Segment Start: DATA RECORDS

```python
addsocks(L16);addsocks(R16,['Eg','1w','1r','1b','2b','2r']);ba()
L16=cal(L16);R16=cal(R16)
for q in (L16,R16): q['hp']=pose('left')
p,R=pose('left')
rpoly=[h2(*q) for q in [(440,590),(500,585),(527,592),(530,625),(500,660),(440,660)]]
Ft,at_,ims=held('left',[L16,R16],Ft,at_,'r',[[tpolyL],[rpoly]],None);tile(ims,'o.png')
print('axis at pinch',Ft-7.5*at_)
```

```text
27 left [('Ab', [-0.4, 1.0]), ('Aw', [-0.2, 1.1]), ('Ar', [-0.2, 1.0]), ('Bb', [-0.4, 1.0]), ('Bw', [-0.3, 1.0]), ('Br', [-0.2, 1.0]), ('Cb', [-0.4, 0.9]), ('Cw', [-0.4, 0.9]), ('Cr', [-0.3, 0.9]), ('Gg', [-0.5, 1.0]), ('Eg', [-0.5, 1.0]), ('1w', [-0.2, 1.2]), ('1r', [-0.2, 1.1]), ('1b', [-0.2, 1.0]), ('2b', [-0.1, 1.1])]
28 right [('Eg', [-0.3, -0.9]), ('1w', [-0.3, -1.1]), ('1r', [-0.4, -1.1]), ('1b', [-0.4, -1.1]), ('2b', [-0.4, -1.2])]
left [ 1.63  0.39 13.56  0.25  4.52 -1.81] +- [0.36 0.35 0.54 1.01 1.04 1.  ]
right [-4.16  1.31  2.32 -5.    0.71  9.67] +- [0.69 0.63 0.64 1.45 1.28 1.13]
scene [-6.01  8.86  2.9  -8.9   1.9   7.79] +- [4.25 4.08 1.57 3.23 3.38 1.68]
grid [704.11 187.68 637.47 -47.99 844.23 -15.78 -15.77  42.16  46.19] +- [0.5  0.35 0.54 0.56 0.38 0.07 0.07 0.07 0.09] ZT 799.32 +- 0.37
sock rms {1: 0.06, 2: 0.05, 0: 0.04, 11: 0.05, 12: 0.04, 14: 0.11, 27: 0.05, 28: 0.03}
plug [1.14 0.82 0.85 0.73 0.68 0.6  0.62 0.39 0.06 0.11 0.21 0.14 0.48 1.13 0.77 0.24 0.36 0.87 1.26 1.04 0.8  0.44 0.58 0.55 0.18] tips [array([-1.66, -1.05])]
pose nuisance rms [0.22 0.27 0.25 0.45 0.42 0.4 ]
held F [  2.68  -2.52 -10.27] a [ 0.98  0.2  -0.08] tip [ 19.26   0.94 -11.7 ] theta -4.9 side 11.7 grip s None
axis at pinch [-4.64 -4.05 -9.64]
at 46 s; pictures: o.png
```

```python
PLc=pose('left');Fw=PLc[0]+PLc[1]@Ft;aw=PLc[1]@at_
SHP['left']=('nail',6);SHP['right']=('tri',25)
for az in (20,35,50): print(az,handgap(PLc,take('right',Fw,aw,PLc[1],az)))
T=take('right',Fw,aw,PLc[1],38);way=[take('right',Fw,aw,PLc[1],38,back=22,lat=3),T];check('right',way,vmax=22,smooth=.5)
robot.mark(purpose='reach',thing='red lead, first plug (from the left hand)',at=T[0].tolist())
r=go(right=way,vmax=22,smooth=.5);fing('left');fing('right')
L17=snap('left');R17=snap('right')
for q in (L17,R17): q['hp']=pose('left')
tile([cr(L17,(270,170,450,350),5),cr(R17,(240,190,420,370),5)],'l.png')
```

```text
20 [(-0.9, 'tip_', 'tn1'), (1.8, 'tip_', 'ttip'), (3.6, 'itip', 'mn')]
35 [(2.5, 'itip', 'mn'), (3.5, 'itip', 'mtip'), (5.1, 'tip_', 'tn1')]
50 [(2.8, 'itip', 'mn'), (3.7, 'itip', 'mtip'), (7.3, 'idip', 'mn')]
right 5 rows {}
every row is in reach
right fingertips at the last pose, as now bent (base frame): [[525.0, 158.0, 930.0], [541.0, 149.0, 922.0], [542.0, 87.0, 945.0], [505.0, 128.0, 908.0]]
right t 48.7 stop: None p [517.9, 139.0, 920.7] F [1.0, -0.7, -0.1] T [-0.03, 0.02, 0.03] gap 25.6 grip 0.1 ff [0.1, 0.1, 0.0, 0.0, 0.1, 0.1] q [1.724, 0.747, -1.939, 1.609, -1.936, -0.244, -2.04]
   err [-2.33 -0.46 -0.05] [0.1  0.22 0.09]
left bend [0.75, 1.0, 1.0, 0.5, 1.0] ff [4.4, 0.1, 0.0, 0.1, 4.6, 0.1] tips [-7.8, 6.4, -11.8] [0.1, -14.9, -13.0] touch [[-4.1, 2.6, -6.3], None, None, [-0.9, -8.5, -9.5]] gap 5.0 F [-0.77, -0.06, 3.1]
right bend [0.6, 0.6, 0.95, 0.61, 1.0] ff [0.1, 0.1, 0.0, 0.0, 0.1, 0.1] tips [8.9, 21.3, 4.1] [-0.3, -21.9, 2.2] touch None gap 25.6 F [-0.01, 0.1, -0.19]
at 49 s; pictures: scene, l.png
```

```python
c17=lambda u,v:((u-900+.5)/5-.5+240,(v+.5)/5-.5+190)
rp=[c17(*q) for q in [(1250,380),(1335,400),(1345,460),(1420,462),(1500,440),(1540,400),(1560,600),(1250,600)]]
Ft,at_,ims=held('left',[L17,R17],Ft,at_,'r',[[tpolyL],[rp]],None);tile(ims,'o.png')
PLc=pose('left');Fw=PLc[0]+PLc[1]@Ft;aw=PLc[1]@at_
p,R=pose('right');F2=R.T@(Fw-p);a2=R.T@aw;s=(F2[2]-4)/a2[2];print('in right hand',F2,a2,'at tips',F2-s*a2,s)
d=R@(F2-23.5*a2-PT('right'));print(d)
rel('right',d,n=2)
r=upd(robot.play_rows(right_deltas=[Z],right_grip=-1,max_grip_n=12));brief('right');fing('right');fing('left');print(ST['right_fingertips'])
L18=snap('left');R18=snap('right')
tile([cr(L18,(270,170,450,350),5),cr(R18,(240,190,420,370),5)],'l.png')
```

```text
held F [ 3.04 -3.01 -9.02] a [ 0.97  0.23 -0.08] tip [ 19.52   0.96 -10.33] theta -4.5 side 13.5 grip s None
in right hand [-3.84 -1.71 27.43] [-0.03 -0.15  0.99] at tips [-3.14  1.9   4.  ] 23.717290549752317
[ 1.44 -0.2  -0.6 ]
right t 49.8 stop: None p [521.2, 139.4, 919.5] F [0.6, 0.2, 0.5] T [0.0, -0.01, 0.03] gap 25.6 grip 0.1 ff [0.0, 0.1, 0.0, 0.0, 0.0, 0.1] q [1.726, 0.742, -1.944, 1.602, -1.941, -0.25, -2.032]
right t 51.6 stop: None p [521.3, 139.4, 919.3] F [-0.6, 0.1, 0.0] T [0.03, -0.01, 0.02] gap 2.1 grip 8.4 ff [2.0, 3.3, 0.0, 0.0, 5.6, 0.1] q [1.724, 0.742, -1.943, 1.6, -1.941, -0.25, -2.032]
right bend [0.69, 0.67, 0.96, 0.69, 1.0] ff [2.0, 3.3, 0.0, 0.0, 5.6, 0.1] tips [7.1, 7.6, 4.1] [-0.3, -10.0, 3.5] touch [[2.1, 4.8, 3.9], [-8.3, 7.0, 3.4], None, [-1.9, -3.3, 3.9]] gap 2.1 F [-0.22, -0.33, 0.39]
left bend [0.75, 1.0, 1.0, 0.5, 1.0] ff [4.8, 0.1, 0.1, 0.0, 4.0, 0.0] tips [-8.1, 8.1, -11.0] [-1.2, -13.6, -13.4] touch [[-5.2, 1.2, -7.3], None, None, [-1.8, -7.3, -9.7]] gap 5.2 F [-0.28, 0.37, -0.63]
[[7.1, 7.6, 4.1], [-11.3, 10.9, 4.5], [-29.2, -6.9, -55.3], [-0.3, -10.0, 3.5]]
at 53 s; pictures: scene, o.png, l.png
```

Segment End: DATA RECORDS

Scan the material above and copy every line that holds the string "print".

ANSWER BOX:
print('axis at pinch',Ft-7.5*at_)
for az in (20,35,50): print(az,handgap(PLc,take('right',Fw,aw,PLc[1],az)))
p,R=pose('right');F2=R.T@(Fw-p);a2=R.T@aw;s=(F2[2]-4)/a2[2];print('in right hand',F2,a2,'at tips',F2-s*a2,s)
d=R@(F2-23.5*a2-PT('right'));print(d)
r=upd(robot.play_rows(right_deltas=[Z],right_grip=-1,max_grip_n=12));brief('right');fing('right');fing('left');print(ST['right_fingertips'])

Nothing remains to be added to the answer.